One “allowable weakness” of the book is that the author repeats himself on occasion – especially when it comes to making recommendations on diet and food supplements. I say this is “allowable” because his messages deserve repetition, in a world where there is an abundance of apparent expert dietary advice that is, alas, confusing, contradictory, and often compromised (due to the influence of vested interests – as Verburgh documents).

Table of Contents

The table of contents gives a good idea of what the book contains:

  1. Why do we age?
    • Making room?
    • Dying before growing old
    • Young and healthy, old and sick
    • Sex and aging
  2. What causes aging?
    • Proteins
    • Carbohydrates
    • Fats
    • Our energy generators and their role in life, death, and aging
    • Shoelaces and string
    • Other causes, and conclusion
  3. The longevity staircase
    • Avoid deficiencies
    • Stimulate hormesis
    • Reduce growth stimulation
    • Reverse the aging process
  4. Some thoughts about aging, longevity, and immortality
    • Do we really want to grow that old?
    • A new society?
  5. Recipes
  6. Afterword

About Kris Verburgh

You can read more about the author on the bio page of his website.

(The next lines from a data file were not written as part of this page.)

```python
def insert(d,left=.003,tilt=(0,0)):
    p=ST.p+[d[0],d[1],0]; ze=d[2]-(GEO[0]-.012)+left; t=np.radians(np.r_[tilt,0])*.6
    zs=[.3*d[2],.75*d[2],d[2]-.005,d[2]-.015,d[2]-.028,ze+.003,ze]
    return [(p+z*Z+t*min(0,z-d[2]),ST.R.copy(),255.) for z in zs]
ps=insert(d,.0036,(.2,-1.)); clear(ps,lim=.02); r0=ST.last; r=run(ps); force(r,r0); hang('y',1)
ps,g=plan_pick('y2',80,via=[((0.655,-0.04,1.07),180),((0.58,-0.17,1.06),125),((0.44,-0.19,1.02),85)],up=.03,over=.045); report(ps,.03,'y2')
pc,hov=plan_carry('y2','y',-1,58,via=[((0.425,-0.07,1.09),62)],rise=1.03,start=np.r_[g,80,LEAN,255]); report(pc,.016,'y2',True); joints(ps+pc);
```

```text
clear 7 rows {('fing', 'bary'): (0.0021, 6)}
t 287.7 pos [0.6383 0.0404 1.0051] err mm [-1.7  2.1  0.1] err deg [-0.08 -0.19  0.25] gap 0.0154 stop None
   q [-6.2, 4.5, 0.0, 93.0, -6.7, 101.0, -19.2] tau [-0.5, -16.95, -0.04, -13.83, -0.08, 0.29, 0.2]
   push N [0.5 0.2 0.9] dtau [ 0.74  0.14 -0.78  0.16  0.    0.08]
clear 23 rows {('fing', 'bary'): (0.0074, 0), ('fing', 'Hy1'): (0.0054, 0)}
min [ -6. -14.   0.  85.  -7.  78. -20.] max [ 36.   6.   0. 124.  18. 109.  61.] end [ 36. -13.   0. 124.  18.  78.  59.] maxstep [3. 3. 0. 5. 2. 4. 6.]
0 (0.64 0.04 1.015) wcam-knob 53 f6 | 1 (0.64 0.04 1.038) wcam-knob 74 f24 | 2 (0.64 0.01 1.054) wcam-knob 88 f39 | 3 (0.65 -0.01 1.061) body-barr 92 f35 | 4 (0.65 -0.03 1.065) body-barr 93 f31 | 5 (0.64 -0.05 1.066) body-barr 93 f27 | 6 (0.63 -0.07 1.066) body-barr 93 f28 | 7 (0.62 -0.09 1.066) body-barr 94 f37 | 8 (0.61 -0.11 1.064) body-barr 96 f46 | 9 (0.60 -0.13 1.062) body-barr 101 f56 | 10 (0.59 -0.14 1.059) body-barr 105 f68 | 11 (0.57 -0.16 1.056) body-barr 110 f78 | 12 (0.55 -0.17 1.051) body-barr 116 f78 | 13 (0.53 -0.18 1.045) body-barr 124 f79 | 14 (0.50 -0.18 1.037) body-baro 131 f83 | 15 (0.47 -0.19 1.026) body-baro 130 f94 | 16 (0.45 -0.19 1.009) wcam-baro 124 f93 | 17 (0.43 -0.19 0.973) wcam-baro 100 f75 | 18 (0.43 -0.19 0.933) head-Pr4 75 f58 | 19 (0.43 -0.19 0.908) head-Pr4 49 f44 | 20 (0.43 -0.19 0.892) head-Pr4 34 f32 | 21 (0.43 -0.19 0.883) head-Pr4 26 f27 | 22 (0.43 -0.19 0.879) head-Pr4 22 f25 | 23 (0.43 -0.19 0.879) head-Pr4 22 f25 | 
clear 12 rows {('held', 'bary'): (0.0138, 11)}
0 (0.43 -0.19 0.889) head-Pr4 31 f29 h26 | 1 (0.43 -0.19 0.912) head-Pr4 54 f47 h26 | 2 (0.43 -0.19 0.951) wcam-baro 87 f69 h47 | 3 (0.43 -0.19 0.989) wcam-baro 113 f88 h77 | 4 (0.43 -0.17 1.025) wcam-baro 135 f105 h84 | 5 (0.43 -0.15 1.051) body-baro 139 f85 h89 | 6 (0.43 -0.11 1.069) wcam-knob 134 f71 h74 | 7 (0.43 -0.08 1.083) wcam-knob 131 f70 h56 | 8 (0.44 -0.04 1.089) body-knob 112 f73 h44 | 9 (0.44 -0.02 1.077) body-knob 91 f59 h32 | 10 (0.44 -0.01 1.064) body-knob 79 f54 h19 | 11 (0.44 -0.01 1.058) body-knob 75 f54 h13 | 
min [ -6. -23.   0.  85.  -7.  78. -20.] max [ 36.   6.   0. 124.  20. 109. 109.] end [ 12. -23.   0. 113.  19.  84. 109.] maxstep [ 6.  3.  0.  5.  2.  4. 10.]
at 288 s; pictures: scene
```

Here’s a brief extract:

Kris Verburgh (born 1986) graduated magna cum laude as a medical doctor from the University of Antwerp, Belgium.

Dr. Verburgh is a researcher at the Center Leo Apostel for Interdisciplinary Studies (CLEA) at the Free University Brussels (VUB) and a member of the Evolution, Complexity and Cognition group at the Free University of Brussels.

Dr. Verburgh’s fields of research are aging, nutrition, metabolism, preventive medicine and health. In this context, he created a new scientific discipline, called ‘nutrigerontology‘, which studies the impact of nutrition on the aging process and aging-related diseases.

Additionally, he has a profound interest in new technologies that will disrupt medicine, health(care) and our lifespans. He follows the new trends and paradigm shifts in medicine an biotechnology and how they are impacted by the fourth industrial revolution

Verburgh wrote his first science book when he was 16 years old. At age 25, he had written 3 science books.

Dr. Verburgh gives talks on new developments and paradigm shifts in medicine, healthcare and the science of aging. He gave lectures for the European Parliament, Google, Singularity University, various academic institutes, organizations and international companies.

And I’d be delighted to host him at London Futurists, when schedules allow!